For such small objects, now I always design and print a dummy model next to it. The dummy needs to have a sort of "inverse" or negative shape of the real model, so the total printing time per layer is equal: this is important for good quality. Sudden differences in layer printing time (and thus in cooling time) do show up as horizontal lines in the print.

One way you could do this, is make a cube that is slightly bigger than your model, move a copy of the real model into the cube, and subtract it. So the dummy cube now has a hollow of the same size as the real model. Then create a bottom layer of 0.5 mm under the hollow part in the cube, to get good adhesion to the build plate. And make sure that the dummy is at least one layer higher than the real model (typically 0.1mm or 0.2mm).

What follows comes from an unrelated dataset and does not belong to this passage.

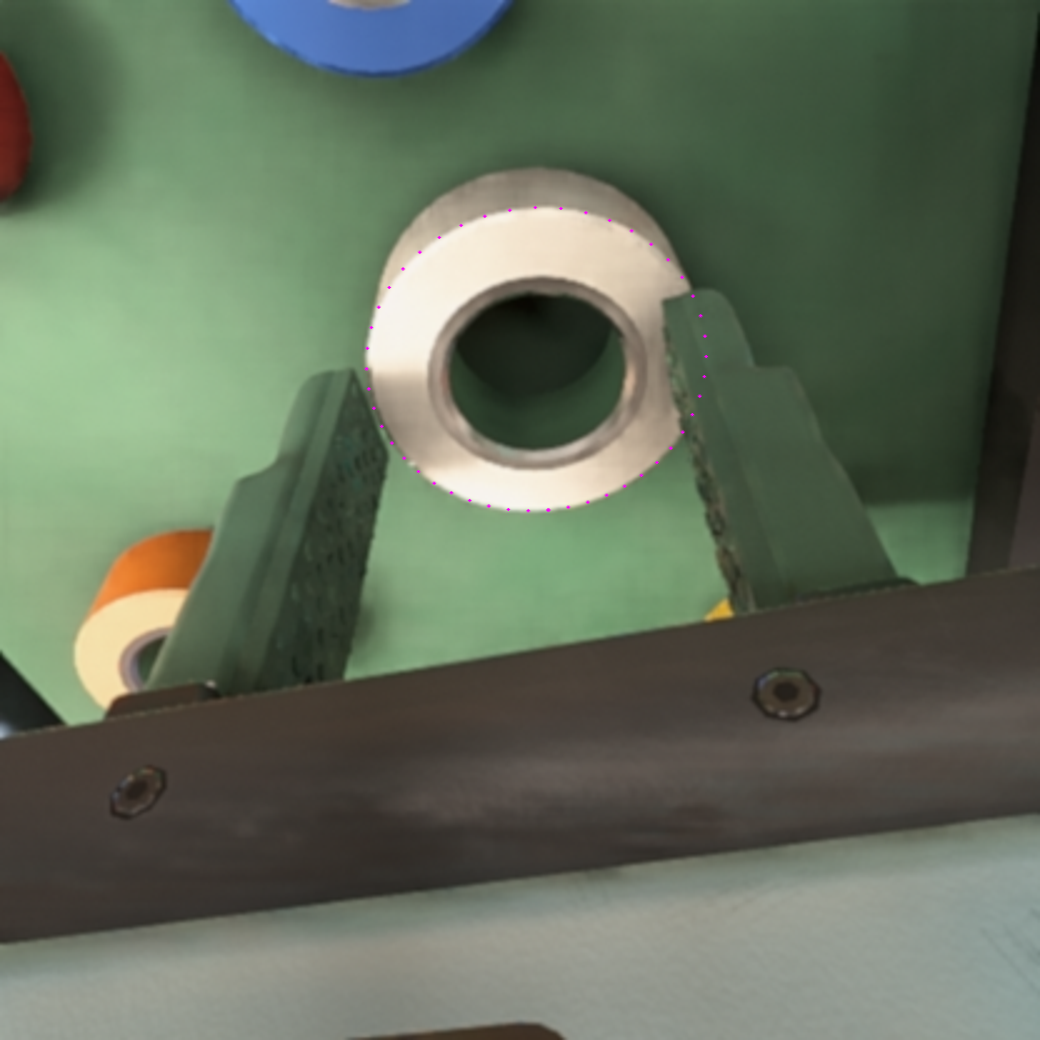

When printing this dummy, sausages of filament will sag down into the hollow part, but this does not cause problems in my experience, as long as there is a solid bottom layer under the void.

Printing this at the lower edge of the temp and speed range of the material, also helps. For PLA you could get down to around 190°C and 20mm/s.

Putting a desktop fan in front of the printer also helps for PLA, but is likely to cause warping for other materials.

Yes, a dummy wastes some material. But less than you would waste when you don't get any usable models. You could also recycle the dummy cubes and use them as "houses or hotels" in Monopoly, or as pawns in other games...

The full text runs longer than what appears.